It used to be that one of the grand mysteries of life to me was the athlete who knowingly played on an injury. Why on earth would anyone do that to themselves? So short-sighted. Listen to your body. Pain is telling you something you need to know.
Hah.
Well, life has a sometimes unkind way of teaching us why others make the choices they do. And I discovered things I love being taken away from me because of my own injury. The surgeon was pretty straightforward about one: you should never run again. About that I’ve been good. So far. In recent weeks I have been incredibly tempted to strap on my shoes and just do a mile or two. Just once. That should be ok, right? It couldn’t possibly make that much difference in my lifetime chances of having to have surgery again. Right? Right?
About everything else I’m on my own. I need to listen to my body. Make my choices accordingly. So I’m still not back at the yoga studio. And I haven’t been playing the organ. Until this week.

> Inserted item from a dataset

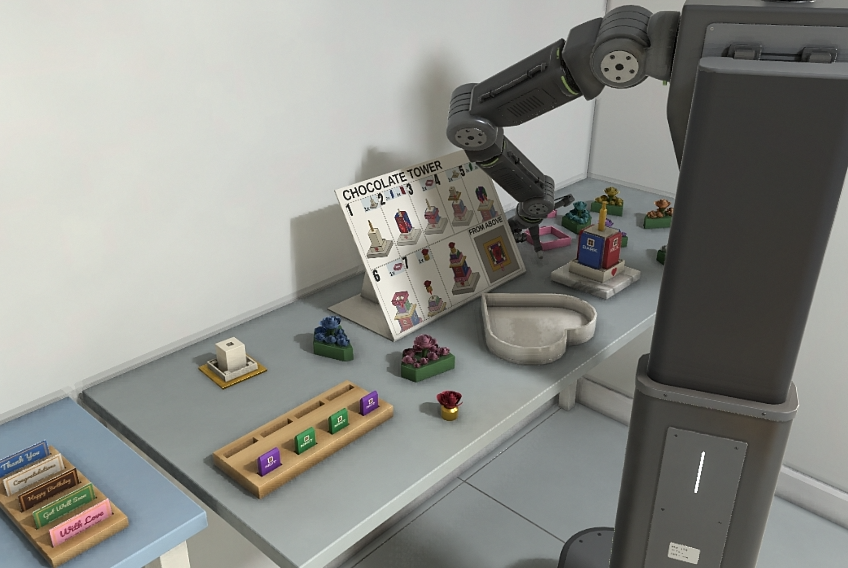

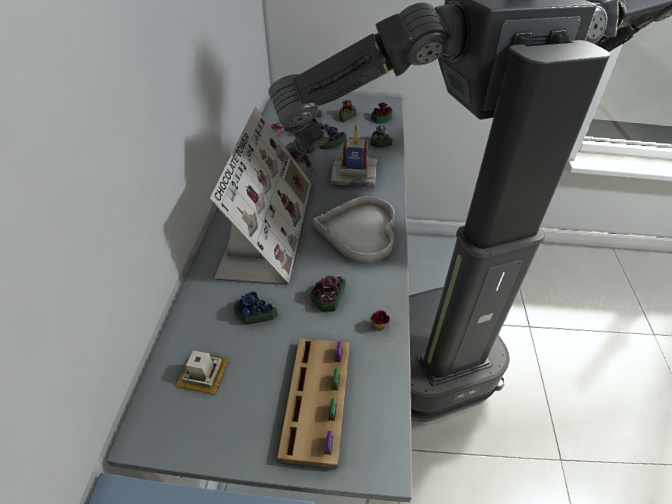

In my defense, it’s hard to listen to your body when you don’t give it a chance to talk. I mean, after not attempting to play the organ for so long, I really didn’t know what it might or might not do to me. With four practice sessions under my belt this week, now I know. So what does it feel like? Hmm. Imagine a snake slithering and squeezing its way from the base of your spine to the top, sinking its teeth into your right shoulder blade and pulling. Something like that. Not fun.

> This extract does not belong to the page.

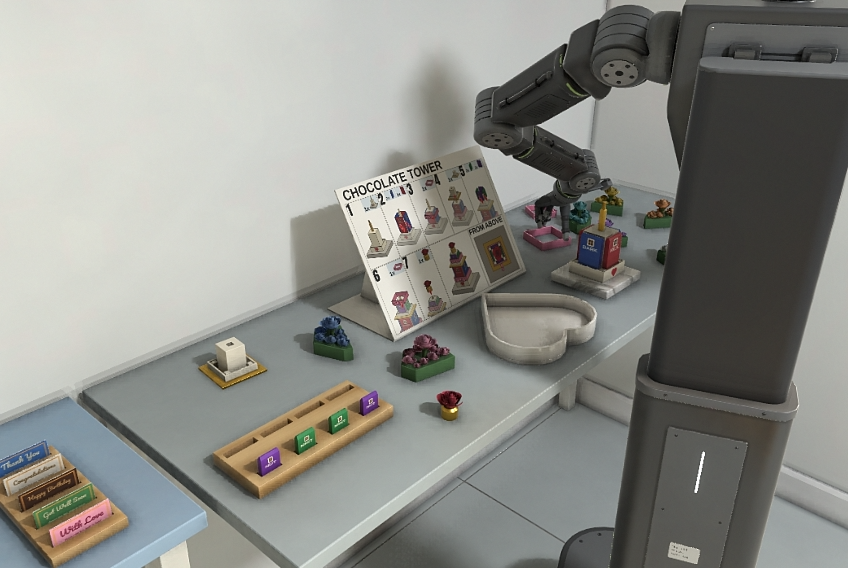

I tell my body that I’m too young to have these problems. My body laughs hysterically and tells me to check my math.
This is the thing about the organ. I find it exhilaratingly difficult. Really hard in a really great way. Is it crazy to love something because of its difficulty? The organ forces me to pour myself into every moment of playing it. It’s the pedals, the remembering when to rock from heel to toe and when to cross under and use a different foot. It’s the left hand – trying to talk it into playing only its own notes and not the bass notes I’m already playing with the feet. It’s both the hands and the feet – trying for the legato that a piano’s resonance makes easy. If – and it’s a big IF since I’m so rusty – the performance goes well on Sunday, I will get to truly experience the organ playing thrill for the first time in more than two years.
Well, it won’t be a regular gig. Maybe I can handle it once or twice a year. But I do think I’ll play on this injury again.